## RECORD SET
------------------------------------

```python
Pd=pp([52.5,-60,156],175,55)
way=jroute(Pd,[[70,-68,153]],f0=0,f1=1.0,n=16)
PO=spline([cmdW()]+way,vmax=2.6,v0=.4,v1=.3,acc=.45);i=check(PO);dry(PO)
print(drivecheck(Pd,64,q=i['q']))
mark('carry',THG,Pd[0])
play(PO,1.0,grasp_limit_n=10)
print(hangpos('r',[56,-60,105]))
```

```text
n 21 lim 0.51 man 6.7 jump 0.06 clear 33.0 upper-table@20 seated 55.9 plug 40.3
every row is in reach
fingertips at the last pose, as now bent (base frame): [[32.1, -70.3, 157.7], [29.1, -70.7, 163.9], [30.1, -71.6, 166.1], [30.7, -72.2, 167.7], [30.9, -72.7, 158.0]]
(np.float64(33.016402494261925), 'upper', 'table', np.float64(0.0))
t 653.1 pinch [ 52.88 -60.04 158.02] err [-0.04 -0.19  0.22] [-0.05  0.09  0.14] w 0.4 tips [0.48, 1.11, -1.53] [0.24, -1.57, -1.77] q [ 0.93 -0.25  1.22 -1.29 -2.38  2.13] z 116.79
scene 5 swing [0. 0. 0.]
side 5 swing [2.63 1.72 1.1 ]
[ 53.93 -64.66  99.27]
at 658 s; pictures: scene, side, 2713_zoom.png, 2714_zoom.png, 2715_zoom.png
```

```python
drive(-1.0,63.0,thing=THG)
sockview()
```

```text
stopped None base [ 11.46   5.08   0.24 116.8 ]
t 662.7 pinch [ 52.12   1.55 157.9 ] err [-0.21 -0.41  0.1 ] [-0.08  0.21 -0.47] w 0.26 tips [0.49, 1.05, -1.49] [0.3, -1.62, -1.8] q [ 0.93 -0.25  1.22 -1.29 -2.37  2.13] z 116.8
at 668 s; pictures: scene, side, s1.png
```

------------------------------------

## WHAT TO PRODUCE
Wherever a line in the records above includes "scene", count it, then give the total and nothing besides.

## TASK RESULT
3